El orden jurídico internacional de post-guerra nació como un andamiaje frágil, pensado para refrenar la pulsión social más dañina: la imposición del fuerte sobre el débil. Su origen no fue la ingenuidad sino el cansancio. Tras siglos de conquistas y sometimientos, los Estados intentaron reconocerse entre sí como iguales, comprometidos con principios elementales como la no intervención, la libre autodeterminación, la igualdad jurídica entre naciones y la restricción al uso de la fuerza.
Ese orden no es un punto de llegada, es un camino que se transita constantemente y cuyo objetivo principal no es avanzar, sino evitar retrocesos. Cada violación a esos principios abre grietas que ya sabemos adónde conducen. La Carta de las Naciones Unidas, junto con los tratados multilaterales, son el intento más serio —aunque imperfecto— de contener el eterno ciclo de supremacías violentas.
En derecho internacional, a diferencia de los héroes fabricados por Hollywood, el fin no justifica los medios. Y ello cobra especial relevancia por una razón estructural: no existe una verdadera autoridad supranacional. No hay un ente que ejerza jurisdicción planetaria. Precisamente por eso, cuando se relajan los medios prohibidos —y un Estado se abroga el poder de intervenir unilateralmente — se rompe el delicado equilibrio que entre Estados formalmente iguales: se abre la caja de Pandora.

Estas líneas se escriben deliberadamente sin nombres propios para restarle emocionalidad a la perspectiva. No solamente el uso de la fuerza es cuestionable; todo comienza antes, con actos supuestamente menores -pero jurídicamente graves-, como la injerencia de un Estado en los procesos electorales de otros Estados, aprovechando relaciones de poder comercial, de deuda o de dependencia financiera.
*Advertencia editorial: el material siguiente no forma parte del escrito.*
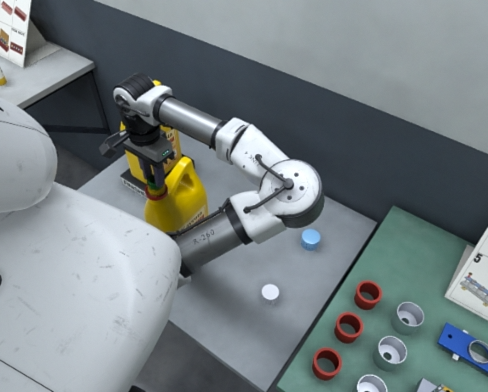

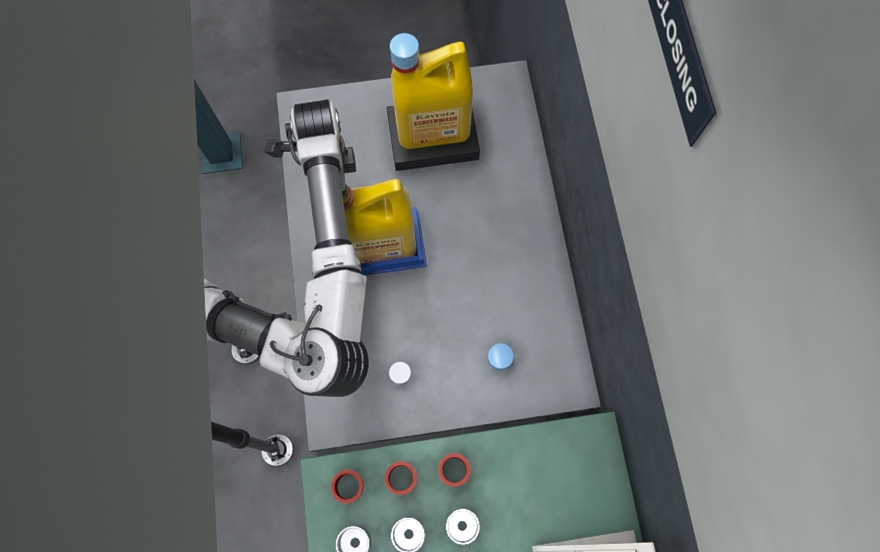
Asustan a los votantes para inclinar la balanza desde afuera.
El mundo se lanza al precipicio cuando, por unánime que sea el repudio a un régimen, tolera que otro Estado haga trabajo sucio por iniciativa propia rompiendo los principios del derecho internacional. Cerramos los ojos y nos tapamos la nariz para que pase lo que tenga que pasar; porque dizque el fin justifica los medios. Si el pretexto del repudio fundado se normaliza, la acción unilateral se vuelve un método del que cualquiera, y por lo que sea, puede ser víctima.
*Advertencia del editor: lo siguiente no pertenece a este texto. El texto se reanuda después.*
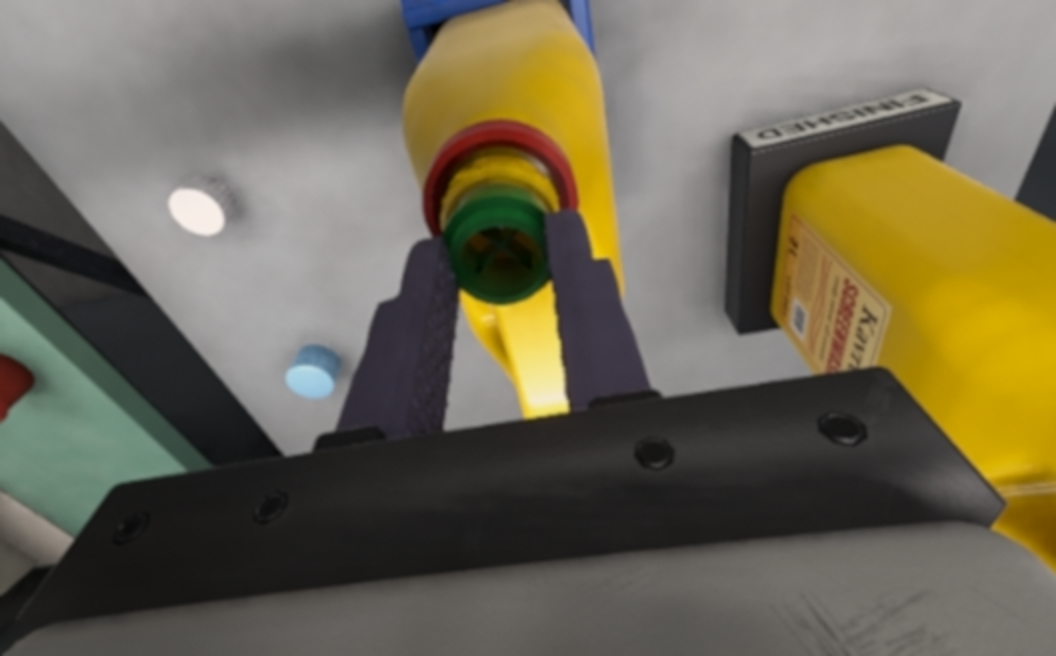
Lo que procede -y aunque cueste asentarlo- es el derecho internacional. Las vías diplomáticas y políticas: la acción multilateral, el no reconocimiento de gobiernos ilegítimos, las sanciones internacionales colectivas, la suspensión de cooperación y la responsabilidad penal internacional de quienes encabezan regímenes vinculados a delitos transnacionales como el narcotráfico o el lavado de activos; todo ejercido por vías jurídicas, multilaterales y colectivas. Intervenir unilateralmente y con invasión, aunque se disfrace de buena intención, derrumba el orden que sostiene los valores que se busca defender.